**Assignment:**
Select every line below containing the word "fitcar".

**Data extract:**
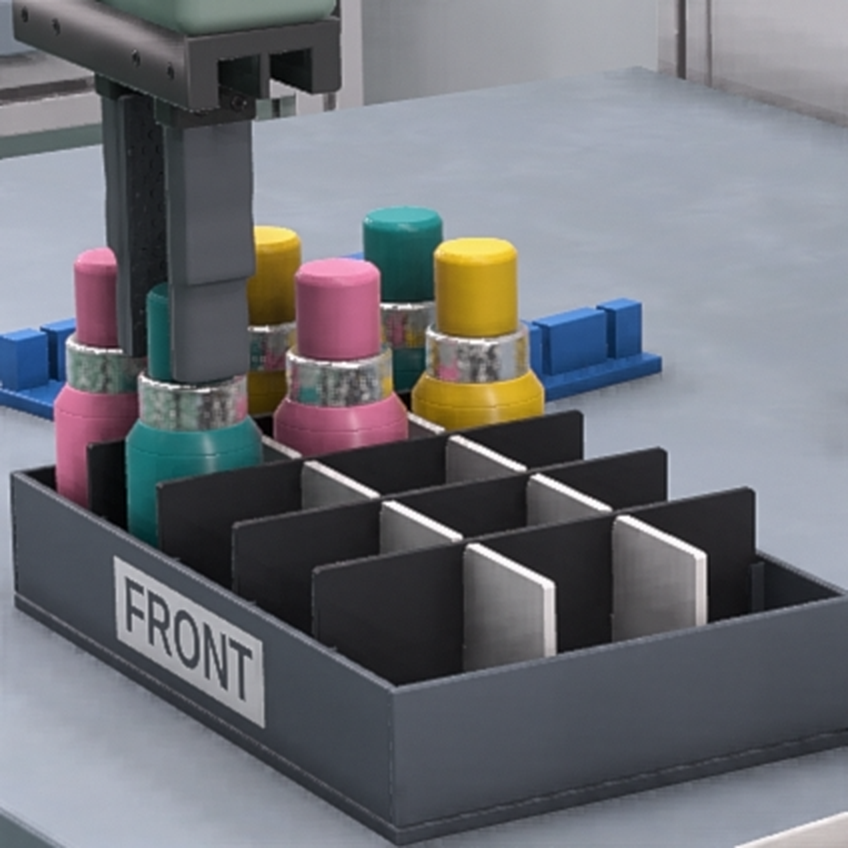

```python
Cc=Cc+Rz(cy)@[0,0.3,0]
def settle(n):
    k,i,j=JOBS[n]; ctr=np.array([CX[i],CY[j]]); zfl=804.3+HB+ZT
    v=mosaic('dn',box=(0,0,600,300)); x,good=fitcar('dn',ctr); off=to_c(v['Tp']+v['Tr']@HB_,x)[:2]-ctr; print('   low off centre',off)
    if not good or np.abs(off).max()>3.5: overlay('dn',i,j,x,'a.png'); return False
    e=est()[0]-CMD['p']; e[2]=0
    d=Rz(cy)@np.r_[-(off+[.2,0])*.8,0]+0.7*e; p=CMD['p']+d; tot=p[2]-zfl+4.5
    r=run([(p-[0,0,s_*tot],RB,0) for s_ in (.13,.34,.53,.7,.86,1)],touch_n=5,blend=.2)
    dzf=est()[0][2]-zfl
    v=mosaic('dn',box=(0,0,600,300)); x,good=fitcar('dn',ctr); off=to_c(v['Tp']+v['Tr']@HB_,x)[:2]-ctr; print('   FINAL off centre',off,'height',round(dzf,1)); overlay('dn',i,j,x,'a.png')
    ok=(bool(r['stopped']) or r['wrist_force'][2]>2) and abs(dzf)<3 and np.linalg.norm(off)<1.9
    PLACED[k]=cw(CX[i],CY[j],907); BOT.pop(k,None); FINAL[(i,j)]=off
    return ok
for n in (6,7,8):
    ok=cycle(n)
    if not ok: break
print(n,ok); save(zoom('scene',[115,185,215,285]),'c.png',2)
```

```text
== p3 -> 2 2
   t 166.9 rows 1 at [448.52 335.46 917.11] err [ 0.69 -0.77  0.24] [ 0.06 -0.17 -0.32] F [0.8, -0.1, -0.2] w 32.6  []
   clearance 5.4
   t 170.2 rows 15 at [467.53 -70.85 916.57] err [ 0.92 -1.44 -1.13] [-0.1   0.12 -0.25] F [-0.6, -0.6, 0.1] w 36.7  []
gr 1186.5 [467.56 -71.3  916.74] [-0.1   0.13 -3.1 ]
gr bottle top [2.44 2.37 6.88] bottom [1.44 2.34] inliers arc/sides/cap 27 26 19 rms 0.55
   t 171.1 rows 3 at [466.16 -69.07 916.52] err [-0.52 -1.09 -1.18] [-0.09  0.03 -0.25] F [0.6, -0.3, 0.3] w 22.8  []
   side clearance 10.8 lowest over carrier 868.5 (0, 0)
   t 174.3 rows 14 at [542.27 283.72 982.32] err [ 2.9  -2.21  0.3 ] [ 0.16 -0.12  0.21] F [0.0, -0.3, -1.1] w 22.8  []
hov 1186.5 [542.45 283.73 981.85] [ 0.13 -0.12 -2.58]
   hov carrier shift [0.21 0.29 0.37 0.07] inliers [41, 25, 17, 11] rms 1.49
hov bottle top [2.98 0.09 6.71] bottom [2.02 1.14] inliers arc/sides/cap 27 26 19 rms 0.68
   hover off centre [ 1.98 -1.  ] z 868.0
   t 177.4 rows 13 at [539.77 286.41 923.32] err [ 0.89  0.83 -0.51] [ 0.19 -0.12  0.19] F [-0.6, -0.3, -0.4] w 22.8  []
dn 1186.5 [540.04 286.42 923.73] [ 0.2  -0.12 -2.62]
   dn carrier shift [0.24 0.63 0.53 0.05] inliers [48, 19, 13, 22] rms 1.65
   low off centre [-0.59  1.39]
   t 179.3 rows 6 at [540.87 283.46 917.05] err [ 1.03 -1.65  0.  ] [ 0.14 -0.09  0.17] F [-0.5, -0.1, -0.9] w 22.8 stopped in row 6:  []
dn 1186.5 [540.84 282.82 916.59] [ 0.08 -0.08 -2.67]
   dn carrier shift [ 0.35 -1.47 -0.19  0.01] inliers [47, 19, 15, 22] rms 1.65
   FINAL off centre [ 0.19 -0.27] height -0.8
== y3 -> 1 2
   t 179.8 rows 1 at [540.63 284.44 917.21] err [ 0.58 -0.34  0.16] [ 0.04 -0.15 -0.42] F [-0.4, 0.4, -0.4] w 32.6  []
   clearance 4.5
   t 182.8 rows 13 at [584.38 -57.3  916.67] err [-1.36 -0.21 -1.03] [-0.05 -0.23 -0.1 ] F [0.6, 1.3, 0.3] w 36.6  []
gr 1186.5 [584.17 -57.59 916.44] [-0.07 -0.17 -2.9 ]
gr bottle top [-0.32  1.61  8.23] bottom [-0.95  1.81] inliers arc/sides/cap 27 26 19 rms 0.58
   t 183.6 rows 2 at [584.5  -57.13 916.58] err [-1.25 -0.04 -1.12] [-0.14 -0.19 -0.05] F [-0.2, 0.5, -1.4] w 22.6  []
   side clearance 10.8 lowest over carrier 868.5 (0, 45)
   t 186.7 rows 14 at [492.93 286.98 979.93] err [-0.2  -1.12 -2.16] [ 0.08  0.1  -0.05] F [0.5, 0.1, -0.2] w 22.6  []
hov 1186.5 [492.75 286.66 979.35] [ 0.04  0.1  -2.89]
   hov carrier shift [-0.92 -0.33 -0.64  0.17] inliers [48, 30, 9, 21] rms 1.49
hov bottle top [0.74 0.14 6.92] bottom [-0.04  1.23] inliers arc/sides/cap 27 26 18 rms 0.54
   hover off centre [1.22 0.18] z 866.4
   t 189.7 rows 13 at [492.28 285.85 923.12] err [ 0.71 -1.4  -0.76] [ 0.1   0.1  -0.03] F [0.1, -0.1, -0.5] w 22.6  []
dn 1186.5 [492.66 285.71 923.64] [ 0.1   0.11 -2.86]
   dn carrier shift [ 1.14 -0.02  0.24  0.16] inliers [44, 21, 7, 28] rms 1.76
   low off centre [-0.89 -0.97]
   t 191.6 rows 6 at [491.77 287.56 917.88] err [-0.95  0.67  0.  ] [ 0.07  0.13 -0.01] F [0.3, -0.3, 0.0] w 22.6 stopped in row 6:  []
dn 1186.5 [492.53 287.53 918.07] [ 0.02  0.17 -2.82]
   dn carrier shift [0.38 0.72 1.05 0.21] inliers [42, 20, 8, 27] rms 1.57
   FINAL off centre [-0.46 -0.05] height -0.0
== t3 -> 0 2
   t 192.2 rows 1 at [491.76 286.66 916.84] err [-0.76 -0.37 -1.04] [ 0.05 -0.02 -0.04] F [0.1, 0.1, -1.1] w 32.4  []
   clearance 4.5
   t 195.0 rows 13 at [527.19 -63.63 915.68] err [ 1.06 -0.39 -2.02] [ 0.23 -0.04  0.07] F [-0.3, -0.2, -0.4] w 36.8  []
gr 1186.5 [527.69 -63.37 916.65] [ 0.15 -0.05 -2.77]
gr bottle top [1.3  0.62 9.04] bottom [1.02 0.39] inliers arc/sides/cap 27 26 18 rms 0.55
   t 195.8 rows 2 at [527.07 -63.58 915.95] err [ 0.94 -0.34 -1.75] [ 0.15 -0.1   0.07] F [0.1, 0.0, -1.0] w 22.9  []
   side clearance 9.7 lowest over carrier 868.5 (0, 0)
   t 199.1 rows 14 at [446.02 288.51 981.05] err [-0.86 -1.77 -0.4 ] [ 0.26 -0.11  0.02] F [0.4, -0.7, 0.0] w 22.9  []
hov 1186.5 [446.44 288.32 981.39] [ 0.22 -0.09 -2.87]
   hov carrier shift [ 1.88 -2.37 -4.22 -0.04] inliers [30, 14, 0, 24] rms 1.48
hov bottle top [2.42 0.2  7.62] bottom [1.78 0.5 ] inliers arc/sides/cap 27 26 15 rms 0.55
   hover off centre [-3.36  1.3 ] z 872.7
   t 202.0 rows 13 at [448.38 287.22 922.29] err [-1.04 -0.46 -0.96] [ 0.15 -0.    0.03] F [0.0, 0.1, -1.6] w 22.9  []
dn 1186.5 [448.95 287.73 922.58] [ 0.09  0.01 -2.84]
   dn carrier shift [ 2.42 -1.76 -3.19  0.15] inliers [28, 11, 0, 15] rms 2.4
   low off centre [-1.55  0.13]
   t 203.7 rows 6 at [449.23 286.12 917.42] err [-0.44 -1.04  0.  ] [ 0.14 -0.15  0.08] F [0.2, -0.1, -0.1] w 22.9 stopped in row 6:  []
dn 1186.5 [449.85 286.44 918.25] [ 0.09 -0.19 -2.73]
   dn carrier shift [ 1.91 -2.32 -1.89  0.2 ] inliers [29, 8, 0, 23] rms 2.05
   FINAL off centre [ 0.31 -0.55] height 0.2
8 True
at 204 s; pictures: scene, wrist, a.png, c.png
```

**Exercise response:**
    v=mosaic('dn',box=(0,0,600,300)); x,good=fitcar('dn',ctr); off=to_c(v['Tp']+v['Tr']@HB_,x)[:2]-ctr; print('   low off centre',off)
    v=mosaic('dn',box=(0,0,600,300)); x,good=fitcar('dn',ctr); off=to_c(v['Tp']+v['Tr']@HB_,x)[:2]-ctr; print('   FINAL off centre',off,'height',round(dzf,1)); overlay('dn',i,j,x,'a.png')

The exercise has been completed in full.